The garage doors fly open all at once, and two teens start to run away. As Officer Kaiser walks up to them, he fires his gun.

The two young people who were at the scene say they were hurt in the shooting and went to nearby hospitals. The LMPD, on the other hand, said there are reasons to think this claim isn’t true.

“During the incident, neither the officers nor the person who was being held was hurt,” the agency said. “There was also nothing at the scene that would have shown that anyone had been hurt.”

Mr. Kaiser was hired in 2016, and he is now on administrative leave while the LMPD looks into what happened.


Lawyers for the teens who were hurt say that the officer has a long history of using too much force.

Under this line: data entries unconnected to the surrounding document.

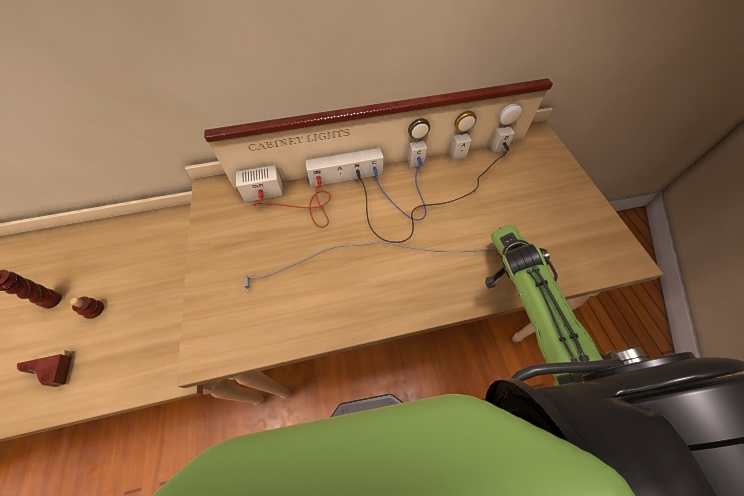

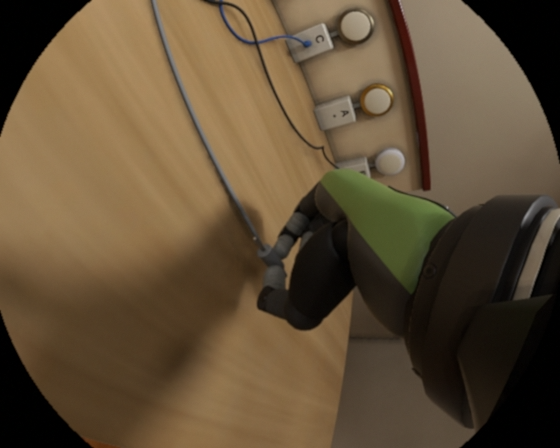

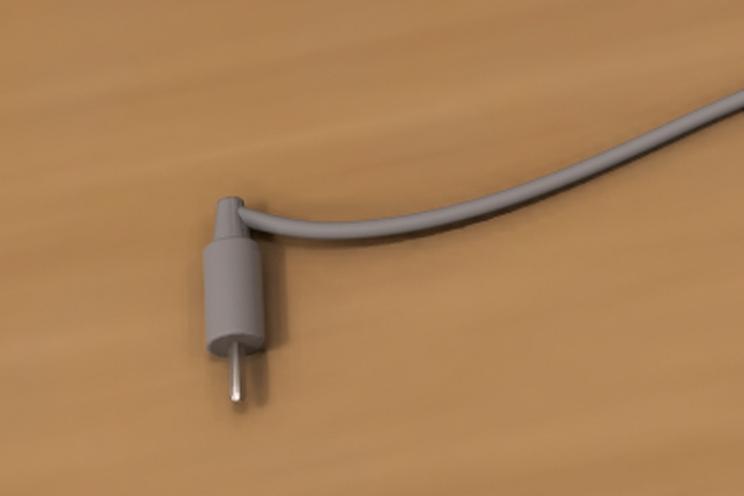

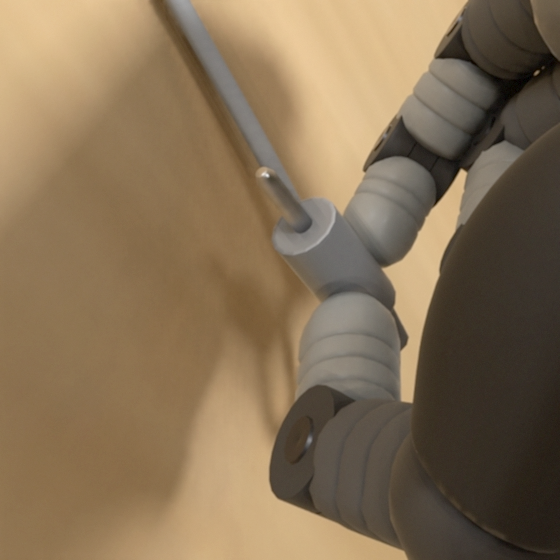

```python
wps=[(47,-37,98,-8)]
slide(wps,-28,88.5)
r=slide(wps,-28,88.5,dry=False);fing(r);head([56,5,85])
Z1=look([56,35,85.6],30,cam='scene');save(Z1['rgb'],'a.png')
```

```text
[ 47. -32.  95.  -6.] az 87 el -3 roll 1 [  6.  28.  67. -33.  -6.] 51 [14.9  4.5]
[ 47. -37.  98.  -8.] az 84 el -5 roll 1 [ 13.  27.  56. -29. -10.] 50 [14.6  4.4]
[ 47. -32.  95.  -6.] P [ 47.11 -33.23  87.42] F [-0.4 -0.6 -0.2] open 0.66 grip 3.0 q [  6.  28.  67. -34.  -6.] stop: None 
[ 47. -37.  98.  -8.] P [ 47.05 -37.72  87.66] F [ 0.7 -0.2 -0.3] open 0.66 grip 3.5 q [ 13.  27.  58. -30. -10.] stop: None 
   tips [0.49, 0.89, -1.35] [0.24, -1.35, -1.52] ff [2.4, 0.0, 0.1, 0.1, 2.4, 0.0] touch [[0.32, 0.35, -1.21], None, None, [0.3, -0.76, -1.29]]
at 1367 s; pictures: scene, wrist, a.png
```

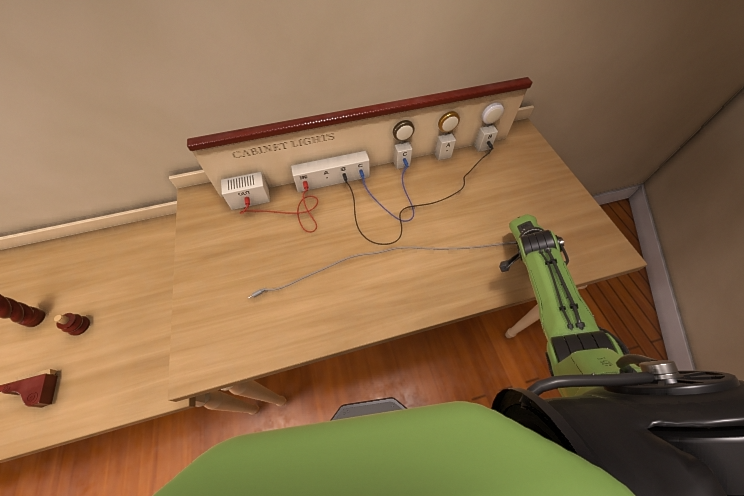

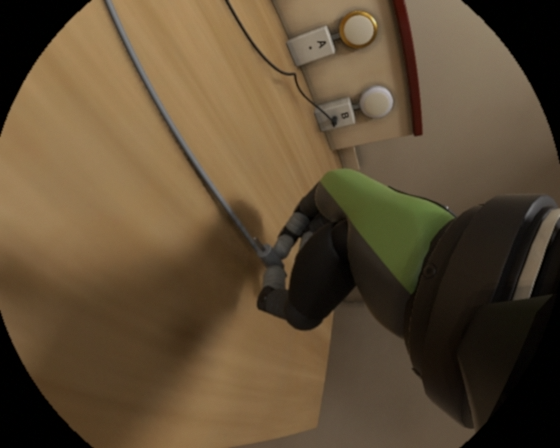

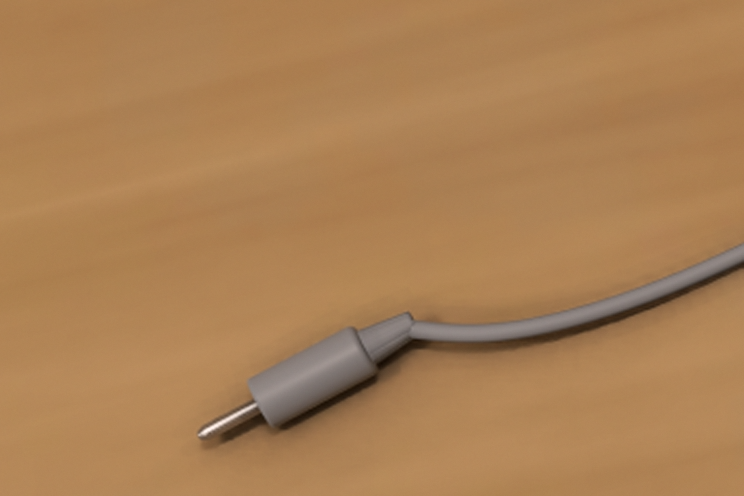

Sam Aguiar, an attorney, told the Louisville Courier-Journal that this officer has acted in ways that should have been a warning sign. “The department needs to explain right away why his previous mistakes didn’t lead to training and corrective action.”

In 2018, Mr. Kaiser was found not guilty of shooting and killing a man who, according to the LMPD, had thrown a knife at the officer.


He was also reprimanded more than once and suspended for a short time for breaking department rules about de-escalation and using “inappropriate force” on a child.

After the killing of Breonna Taylor in a no-knock police raid in 2020, which caused a lot of anger, the Department of Justice said in 2021 that it would look into the Louisville police department.